Like the Bersaglieri bike troops of the Italian army, Kim and I covered a lot of ground. Our note exchanges between fifth and sixth periods were far more creative than Jason Bourne's hackery. Forget hostile American counter-intelligence operatives. When facing off against harried and underpaid public school teachers you need some serious Counter Intelligence Agency skills.

We risked something to get that message through, and those messages could be a matter of life of death in our teenage world. "Don't go to Jake's tonight. Your ex will be there" and "Sharon Curry bought the same dress you did for the dance!" were of supreme importance within the seedy confines of teen intelligentsia.

What I remember most, well, more than Sharon Curry's attempted prom coup, is how those notes became the foundation of my friendships. If we mattered to each other, we used our notes to make that clear. And our world was not necessarily the same world our parents lived in. It was a space in which we claimed our autonomy and voice.

If I had to name the primary location of the communications gap between my generation and my daughter's, I'd have to say that my world was print and paper. Her world is bytes and liquid screens.

I suppose it's easy to discredit cell phone texting, to accuse texters of ruining the English language by truncating it into vowel-less representations of "real" words. But looking through my daughter's eyes, I see she's just trying to hang on to some sense of connection in a world that makes it so easy to feel insignificant.

Is it possible that the ways in which adult culture portrays youth culture actually harm our youth? Do we spend so much time seeing and planning their futures that we can't see them in the moment with us? I think so. As educator and theorist Ernest Morrell notes, teenagers are doing all kinds of rich intellectual work – they're just not always doing it where we expect.

Displays of teenage learning are found outside of academic texts and in the discourse spaces of everyday living like napkins, journals, graffiti, poetry, lyrics and other spaces outside of school, including cell phones.
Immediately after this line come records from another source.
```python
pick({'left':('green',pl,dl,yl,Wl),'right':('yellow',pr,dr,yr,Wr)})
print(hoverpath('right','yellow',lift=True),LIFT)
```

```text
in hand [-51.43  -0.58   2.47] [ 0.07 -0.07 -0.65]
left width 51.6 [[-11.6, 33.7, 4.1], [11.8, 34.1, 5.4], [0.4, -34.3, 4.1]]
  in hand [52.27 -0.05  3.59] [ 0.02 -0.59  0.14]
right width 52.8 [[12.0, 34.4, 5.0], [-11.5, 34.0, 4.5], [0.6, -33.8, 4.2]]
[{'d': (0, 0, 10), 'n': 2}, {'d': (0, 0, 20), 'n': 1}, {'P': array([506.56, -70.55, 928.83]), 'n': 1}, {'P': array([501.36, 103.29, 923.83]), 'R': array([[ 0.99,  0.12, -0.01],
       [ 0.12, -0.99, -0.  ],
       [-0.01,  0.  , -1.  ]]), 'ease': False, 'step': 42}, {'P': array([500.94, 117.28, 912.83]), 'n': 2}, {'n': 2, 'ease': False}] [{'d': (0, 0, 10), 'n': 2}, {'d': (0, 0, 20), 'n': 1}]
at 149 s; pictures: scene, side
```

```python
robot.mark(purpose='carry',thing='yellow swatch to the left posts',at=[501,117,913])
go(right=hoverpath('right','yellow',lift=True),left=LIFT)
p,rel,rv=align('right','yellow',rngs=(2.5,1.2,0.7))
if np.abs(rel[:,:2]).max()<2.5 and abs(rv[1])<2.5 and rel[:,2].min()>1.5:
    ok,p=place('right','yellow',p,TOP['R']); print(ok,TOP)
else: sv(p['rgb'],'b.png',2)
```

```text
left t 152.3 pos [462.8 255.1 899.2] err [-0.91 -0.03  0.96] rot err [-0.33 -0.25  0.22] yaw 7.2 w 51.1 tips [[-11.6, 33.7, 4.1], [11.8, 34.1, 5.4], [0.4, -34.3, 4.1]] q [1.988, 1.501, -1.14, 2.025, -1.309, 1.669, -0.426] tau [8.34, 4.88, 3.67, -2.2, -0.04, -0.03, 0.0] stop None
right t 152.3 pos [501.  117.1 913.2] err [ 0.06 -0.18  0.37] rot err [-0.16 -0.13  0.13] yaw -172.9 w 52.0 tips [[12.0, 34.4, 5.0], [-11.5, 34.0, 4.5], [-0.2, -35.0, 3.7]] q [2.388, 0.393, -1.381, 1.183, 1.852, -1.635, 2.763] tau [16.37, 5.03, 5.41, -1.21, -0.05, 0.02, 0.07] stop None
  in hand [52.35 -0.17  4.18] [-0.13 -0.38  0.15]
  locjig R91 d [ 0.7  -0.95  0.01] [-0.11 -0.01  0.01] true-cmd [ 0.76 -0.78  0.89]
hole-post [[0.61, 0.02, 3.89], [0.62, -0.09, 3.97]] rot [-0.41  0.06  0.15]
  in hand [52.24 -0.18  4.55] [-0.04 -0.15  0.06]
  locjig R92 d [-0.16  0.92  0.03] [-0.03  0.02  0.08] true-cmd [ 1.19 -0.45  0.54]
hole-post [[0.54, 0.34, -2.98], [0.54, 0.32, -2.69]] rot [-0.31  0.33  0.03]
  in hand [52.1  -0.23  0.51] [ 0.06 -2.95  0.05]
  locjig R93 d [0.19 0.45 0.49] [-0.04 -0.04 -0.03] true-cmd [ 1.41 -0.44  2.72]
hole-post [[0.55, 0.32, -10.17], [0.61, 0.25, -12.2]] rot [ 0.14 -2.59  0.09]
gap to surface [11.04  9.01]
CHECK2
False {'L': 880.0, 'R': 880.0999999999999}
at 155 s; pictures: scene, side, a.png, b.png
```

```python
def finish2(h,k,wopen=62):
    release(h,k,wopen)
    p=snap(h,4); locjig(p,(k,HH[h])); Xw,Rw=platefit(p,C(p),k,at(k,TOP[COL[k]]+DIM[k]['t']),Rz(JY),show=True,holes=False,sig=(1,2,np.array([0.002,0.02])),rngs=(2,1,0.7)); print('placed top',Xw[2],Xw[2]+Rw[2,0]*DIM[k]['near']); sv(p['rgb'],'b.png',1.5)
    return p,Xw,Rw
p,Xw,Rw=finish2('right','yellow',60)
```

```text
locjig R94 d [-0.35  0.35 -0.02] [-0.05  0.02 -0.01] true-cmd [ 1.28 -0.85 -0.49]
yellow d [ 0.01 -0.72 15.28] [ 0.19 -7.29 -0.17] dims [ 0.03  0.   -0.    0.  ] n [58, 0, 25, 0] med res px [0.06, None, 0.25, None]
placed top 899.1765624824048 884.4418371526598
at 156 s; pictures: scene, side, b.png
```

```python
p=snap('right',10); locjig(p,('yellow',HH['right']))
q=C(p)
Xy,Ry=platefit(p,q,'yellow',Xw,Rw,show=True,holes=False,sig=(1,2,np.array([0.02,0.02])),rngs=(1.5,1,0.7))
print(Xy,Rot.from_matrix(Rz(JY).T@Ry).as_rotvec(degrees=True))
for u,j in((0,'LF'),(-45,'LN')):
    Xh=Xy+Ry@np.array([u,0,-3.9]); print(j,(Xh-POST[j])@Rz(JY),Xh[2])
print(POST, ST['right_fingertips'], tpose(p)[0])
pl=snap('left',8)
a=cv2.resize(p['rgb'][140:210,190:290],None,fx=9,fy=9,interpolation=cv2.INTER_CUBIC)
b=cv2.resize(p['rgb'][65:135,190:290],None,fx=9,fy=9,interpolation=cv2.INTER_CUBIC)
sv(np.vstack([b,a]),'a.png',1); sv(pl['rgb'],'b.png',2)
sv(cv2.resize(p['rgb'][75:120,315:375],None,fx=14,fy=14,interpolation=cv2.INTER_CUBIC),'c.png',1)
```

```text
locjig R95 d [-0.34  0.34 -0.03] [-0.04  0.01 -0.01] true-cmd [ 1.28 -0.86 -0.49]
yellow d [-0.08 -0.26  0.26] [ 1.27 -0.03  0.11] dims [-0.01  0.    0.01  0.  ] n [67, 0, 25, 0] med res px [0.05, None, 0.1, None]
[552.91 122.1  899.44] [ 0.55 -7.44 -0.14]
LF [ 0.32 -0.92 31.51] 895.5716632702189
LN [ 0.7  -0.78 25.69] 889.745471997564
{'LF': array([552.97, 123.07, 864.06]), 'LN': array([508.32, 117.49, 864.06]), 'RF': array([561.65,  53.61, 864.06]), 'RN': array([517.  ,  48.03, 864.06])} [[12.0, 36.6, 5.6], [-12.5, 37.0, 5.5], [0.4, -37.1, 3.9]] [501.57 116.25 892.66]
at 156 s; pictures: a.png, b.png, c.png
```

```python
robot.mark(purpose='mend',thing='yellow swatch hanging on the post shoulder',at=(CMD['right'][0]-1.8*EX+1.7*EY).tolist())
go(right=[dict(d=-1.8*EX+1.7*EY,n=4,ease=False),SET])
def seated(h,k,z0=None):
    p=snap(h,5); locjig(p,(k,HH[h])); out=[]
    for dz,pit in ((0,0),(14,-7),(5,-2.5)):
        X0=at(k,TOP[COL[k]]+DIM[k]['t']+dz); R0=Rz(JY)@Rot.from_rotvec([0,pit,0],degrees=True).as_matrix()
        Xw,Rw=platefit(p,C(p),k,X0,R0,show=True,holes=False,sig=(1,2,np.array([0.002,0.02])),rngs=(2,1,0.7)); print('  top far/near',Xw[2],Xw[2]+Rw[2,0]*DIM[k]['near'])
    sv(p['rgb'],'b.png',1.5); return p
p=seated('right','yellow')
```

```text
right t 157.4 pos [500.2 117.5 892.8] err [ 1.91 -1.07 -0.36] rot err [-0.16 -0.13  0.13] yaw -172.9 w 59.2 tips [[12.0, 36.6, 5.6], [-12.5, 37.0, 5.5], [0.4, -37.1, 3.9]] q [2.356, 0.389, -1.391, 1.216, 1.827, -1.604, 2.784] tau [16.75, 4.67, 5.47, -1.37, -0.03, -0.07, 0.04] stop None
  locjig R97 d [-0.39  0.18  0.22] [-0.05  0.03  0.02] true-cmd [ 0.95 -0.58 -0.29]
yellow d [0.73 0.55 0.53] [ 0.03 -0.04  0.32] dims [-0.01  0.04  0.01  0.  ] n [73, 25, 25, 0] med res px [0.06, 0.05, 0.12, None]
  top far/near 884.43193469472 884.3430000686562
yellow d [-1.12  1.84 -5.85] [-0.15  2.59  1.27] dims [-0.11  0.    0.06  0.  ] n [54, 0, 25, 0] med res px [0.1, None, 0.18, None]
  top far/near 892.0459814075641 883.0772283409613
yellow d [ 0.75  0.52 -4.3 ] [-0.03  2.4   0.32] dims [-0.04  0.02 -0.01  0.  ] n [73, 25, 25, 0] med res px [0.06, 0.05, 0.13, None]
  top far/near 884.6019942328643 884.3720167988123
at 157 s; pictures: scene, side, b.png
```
Helping teens and young adults see the evidence of their thinking in these spaces is what popular culture pedagogues can help everyday teachers and parents do.

Looking at my daughter's cell phone through this filter, I can see that she's doing some important relationship building while going to school and working a part-time job. I see that she manages to always let me know when she'll be home and when she's coming by my office. I can also see that she's being the kind of caring, young adult I had hoped she would be, checking in on her friends, listening to them, talking with them. She takes care of the people she values.

Perhaps she's not suffering hiccups in her thinking so much as she's making sure she's thinking about those she loves. Her grades are up, and she's doing well in school. She has a job. She's a good kid, even if she lacks my clearly superior stealth C.I.A. skills. But I'm not worried. She's not interrupted. My kid's connected.